出題される分野については例年通り動物生理が中心で、動物の行動に基づいた実験考察も頻出のテーマである。大問3題形式で説明記述が中心であるのも例年通り。問題数も大きく変わっていない。
ただ、図示する問題はあったものの、グラフをかく問題はなくなり、その代わり、過去にほとんど出題されなかったコドンの読み取りの問題が出題された。もともと時間配分の難しい問題構成であるが、最後に時間だけがかかる問題があったため、時間の余裕がそのまま得点につながったであろう。東京医科歯科大は難易度よりもスピードが試される傾向にあるが、本年はさらにその傾向が強まった。問題の大半を占める説明記述において、瞬間的に判断して書き始められる訓練が必要である。トータルの難易度はむしろ簡単になっているだけに、基本的な用語や仕組みの説明をきちんとできることが合格への近道になる。
東京医科歯科大を目指すための学習の基本は、何度も書いているように説明の記述である。「生物記述・論述問題の完全対策」(駿台文庫)などがそれに合った問題集であるが、バリエーションは多く問題集では対応しきれないので、まずは基本的なものをこのテキストや教科書で完全に暗記した後に、過去問でみっちりと訓練する必要がある。

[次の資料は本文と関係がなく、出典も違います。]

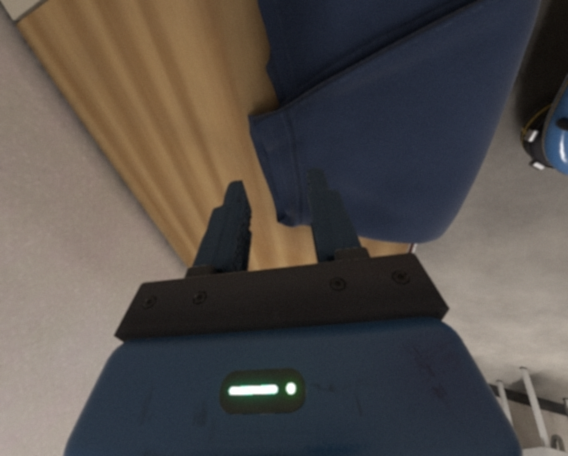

特に、東京医科歯科大の問題は動物の行動と動物生理に集中する傾向にあるので、過去問での学習が大きくアドバンテージをつくる基になる。その際には、時間を計ることが1つのポイントになってくる。また、「全レベル問題集③」(旺文社)は解説だけでなく解答の吟味も行っているので、ボリューム的には少ないが秋以降の実践的な演習にはピッタリである。
実験考察や実験を考える問題はトップレベルの大学特有であるので、やや問題傾向は異なるが上位大学の過去問に取り組むことも大切になってくる。受験対策の後半での実施がメインになるだろうが、「全国大学入試問題正解」(旺文社)などで網羅的に解くことも必要かもしれない。